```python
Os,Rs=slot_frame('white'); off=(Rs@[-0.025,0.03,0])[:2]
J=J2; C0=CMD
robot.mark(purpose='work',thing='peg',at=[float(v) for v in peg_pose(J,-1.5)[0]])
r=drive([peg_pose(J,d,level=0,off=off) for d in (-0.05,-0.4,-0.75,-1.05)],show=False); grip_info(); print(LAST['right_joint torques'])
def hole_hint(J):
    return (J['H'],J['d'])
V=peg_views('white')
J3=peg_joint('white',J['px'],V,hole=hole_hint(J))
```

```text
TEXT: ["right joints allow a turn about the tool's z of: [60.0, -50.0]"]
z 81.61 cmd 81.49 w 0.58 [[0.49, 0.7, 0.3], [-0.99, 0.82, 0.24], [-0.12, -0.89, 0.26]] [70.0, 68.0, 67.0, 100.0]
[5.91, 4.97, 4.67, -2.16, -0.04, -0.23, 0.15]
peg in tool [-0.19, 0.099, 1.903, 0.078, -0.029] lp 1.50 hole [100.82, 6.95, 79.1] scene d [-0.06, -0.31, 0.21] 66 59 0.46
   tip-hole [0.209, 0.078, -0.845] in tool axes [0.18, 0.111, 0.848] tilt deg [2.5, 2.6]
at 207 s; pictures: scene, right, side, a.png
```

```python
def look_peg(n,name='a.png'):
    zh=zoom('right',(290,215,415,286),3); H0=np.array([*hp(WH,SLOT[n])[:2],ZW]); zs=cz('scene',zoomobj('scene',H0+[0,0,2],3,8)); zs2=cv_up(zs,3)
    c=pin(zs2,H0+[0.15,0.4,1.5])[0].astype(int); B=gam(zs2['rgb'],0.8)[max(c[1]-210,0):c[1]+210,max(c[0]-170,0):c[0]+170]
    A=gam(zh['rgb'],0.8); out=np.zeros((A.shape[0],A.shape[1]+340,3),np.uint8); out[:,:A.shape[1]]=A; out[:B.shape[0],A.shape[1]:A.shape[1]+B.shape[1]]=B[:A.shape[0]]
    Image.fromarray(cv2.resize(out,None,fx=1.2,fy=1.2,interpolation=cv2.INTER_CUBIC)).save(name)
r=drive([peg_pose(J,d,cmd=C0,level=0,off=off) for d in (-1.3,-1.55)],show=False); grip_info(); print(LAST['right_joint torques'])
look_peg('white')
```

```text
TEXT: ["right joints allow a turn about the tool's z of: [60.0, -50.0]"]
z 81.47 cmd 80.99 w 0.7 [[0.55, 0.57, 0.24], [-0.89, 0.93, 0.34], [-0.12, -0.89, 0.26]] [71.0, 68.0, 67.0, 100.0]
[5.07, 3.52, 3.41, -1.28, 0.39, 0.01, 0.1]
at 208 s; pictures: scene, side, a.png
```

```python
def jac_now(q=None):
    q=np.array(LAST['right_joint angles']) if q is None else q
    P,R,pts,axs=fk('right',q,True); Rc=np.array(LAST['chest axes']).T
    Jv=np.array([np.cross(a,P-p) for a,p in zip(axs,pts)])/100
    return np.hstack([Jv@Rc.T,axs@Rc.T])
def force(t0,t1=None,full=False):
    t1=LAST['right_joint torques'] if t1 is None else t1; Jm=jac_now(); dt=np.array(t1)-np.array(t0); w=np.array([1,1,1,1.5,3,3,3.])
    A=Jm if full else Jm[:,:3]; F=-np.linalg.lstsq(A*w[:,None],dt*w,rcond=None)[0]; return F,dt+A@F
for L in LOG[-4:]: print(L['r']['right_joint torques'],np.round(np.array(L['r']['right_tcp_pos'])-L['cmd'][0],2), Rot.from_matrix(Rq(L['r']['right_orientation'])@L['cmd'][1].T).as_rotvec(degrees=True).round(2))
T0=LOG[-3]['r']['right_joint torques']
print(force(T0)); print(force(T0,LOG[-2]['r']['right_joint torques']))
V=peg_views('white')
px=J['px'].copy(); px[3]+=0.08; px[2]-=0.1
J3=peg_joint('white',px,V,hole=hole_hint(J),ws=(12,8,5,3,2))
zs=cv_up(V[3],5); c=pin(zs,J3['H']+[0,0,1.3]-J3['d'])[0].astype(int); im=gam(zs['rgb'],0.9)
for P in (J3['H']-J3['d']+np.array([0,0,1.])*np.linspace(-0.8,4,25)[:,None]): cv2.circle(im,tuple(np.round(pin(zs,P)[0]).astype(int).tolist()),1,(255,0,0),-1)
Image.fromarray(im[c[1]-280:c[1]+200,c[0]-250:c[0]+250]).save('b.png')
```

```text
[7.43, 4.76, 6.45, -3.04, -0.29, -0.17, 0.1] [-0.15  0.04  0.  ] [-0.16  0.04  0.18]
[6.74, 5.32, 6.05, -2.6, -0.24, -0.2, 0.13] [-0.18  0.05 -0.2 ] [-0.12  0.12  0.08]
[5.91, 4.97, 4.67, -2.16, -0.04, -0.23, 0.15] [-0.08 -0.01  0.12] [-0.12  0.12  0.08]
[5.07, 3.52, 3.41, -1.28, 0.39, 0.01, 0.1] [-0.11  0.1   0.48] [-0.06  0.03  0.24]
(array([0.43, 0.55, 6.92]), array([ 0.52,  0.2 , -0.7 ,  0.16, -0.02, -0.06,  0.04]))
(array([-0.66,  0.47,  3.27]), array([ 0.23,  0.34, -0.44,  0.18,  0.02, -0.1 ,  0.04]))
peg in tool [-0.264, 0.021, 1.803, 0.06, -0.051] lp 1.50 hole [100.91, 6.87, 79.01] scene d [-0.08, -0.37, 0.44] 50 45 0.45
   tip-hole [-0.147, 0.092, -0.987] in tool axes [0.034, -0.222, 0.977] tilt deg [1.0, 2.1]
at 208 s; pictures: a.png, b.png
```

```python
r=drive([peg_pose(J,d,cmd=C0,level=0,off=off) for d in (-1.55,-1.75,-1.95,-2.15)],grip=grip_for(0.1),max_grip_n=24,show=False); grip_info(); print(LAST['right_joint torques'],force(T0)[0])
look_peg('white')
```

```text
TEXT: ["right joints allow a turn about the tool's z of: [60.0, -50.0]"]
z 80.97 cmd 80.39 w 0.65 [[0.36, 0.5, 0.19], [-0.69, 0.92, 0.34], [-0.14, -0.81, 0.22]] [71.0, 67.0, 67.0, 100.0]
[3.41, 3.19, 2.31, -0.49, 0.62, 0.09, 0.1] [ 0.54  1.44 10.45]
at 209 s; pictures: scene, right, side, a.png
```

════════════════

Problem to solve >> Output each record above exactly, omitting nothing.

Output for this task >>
```python
Os,Rs=slot_frame('white'); off=(Rs@[-0.025,0.03,0])[:2]
J=J2; C0=CMD
robot.mark(purpose='work',thing='peg',at=[float(v) for v in peg_pose(J,-1.5)[0]])
r=drive([peg_pose(J,d,level=0,off=off) for d in (-0.05,-0.4,-0.75,-1.05)],show=False); grip_info(); print(LAST['right_joint torques'])
def hole_hint(J):
    return (J['H'],J['d'])
V=peg_views('white')
J3=peg_joint('white',J['px'],V,hole=hole_hint(J))
```

```text
TEXT: ["right joints allow a turn about the tool's z of: [60.0, -50.0]"]
z 81.61 cmd 81.49 w 0.58 [[0.49, 0.7, 0.3], [-0.99, 0.82, 0.24], [-0.12, -0.89, 0.26]] [70.0, 68.0, 67.0, 100.0]
[5.91, 4.97, 4.67, -2.16, -0.04, -0.23, 0.15]
peg in tool [-0.19, 0.099, 1.903, 0.078, -0.029] lp 1.50 hole [100.82, 6.95, 79.1] scene d [-0.06, -0.31, 0.21] 66 59 0.46
   tip-hole [0.209, 0.078, -0.845] in tool axes [0.18, 0.111, 0.848] tilt deg [2.5, 2.6]
at 207 s; pictures: scene, right, side, a.png
```

```python
def look_peg(n,name='a.png'):
    zh=zoom('right',(290,215,415,286),3); H0=np.array([*hp(WH,SLOT[n])[:2],ZW]); zs=cz('scene',zoomobj('scene',H0+[0,0,2],3,8)); zs2=cv_up(zs,3)
    c=pin(zs2,H0+[0.15,0.4,1.5])[0].astype(int); B=gam(zs2['rgb'],0.8)[max(c[1]-210,0):c[1]+210,max(c[0]-170,0):c[0]+170]
    A=gam(zh['rgb'],0.8); out=np.zeros((A.shape[0],A.shape[1]+340,3),np.uint8); out[:,:A.shape[1]]=A; out[:B.shape[0],A.shape[1]:A.shape[1]+B.shape[1]]=B[:A.shape[0]]
    Image.fromarray(cv2.resize(out,None,fx=1.2,fy=1.2,interpolation=cv2.INTER_CUBIC)).save(name)
r=drive([peg_pose(J,d,cmd=C0,level=0,off=off) for d in (-1.3,-1.55)],show=False); grip_info(); print(LAST['right_joint torques'])
look_peg('white')
```

```text
TEXT: ["right joints allow a turn about the tool's z of: [60.0, -50.0]"]
z 81.47 cmd 80.99 w 0.7 [[0.55, 0.57, 0.24], [-0.89, 0.93, 0.34], [-0.12, -0.89, 0.26]] [71.0, 68.0, 67.0, 100.0]
[5.07, 3.52, 3.41, -1.28, 0.39, 0.01, 0.1]
at 208 s; pictures: scene, side, a.png
```

```python
def jac_now(q=None):
    q=np.array(LAST['right_joint angles']) if q is None else q
    P,R,pts,axs=fk('right',q,True); Rc=np.array(LAST['chest axes']).T
    Jv=np.array([np.cross(a,P-p) for a,p in zip(axs,pts)])/100
    return np.hstack([Jv@Rc.T,axs@Rc.T])
def force(t0,t1=None,full=False):
    t1=LAST['right_joint torques'] if t1 is None else t1; Jm=jac_now(); dt=np.array(t1)-np.array(t0); w=np.array([1,1,1,1.5,3,3,3.])
    A=Jm if full else Jm[:,:3]; F=-np.linalg.lstsq(A*w[:,None],dt*w,rcond=None)[0]; return F,dt+A@F
for L in LOG[-4:]: print(L['r']['right_joint torques'],np.round(np.array(L['r']['right_tcp_pos'])-L['cmd'][0],2), Rot.from_matrix(Rq(L['r']['right_orientation'])@L['cmd'][1].T).as_rotvec(degrees=True).round(2))
T0=LOG[-3]['r']['right_joint torques']
print(force(T0)); print(force(T0,LOG[-2]['r']['right_joint torques']))
V=peg_views('white')
px=J['px'].copy(); px[3]+=0.08; px[2]-=0.1
J3=peg_joint('white',px,V,hole=hole_hint(J),ws=(12,8,5,3,2))
zs=cv_up(V[3],5); c=pin(zs,J3['H']+[0,0,1.3]-J3['d'])[0].astype(int); im=gam(zs['rgb'],0.9)
for P in (J3['H']-J3['d']+np.array([0,0,1.])*np.linspace(-0.8,4,25)[:,None]): cv2.circle(im,tuple(np.round(pin(zs,P)[0]).astype(int).tolist()),1,(255,0,0),-1)
Image.fromarray(im[c[1]-280:c[1]+200,c[0]-250:c[0]+250]).save('b.png')
```

```text
[7.43, 4.76, 6.45, -3.04, -0.29, -0.17, 0.1] [-0.15  0.04  0.  ] [-0.16  0.04  0.18]
[6.74, 5.32, 6.05, -2.6, -0.24, -0.2, 0.13] [-0.18  0.05 -0.2 ] [-0.12  0.12  0.08]
[5.91, 4.97, 4.67, -2.16, -0.04, -0.23, 0.15] [-0.08 -0.01  0.12] [-0.12  0.12  0.08]
[5.07, 3.52, 3.41, -1.28, 0.39, 0.01, 0.1] [-0.11  0.1   0.48] [-0.06  0.03  0.24]
(array([0.43, 0.55, 6.92]), array([ 0.52,  0.2 , -0.7 ,  0.16, -0.02, -0.06,  0.04]))
(array([-0.66,  0.47,  3.27]), array([ 0.23,  0.34, -0.44,  0.18,  0.02, -0.1 ,  0.04]))
peg in tool [-0.264, 0.021, 1.803, 0.06, -0.051] lp 1.50 hole [100.91, 6.87, 79.01] scene d [-0.08, -0.37, 0.44] 50 45 0.45
   tip-hole [-0.147, 0.092, -0.987] in tool axes [0.034, -0.222, 0.977] tilt deg [1.0, 2.1]
at 208 s; pictures: a.png, b.png
```

```python
r=drive([peg_pose(J,d,cmd=C0,level=0,off=off) for d in (-1.55,-1.75,-1.95,-2.15)],grip=grip_for(0.1),max_grip_n=24,show=False); grip_info(); print(LAST['right_joint torques'],force(T0)[0])
look_peg('white')
```

```text
TEXT: ["right joints allow a turn about the tool's z of: [60.0, -50.0]"]
z 80.97 cmd 80.39 w 0.65 [[0.36, 0.5, 0.19], [-0.69, 0.92, 0.34], [-0.14, -0.81, 0.22]] [71.0, 67.0, 67.0, 100.0]
[3.41, 3.19, 2.31, -0.49, 0.62, 0.09, 0.1] [ 0.54  1.44 10.45]
at 209 s; pictures: scene, right, side, a.png
```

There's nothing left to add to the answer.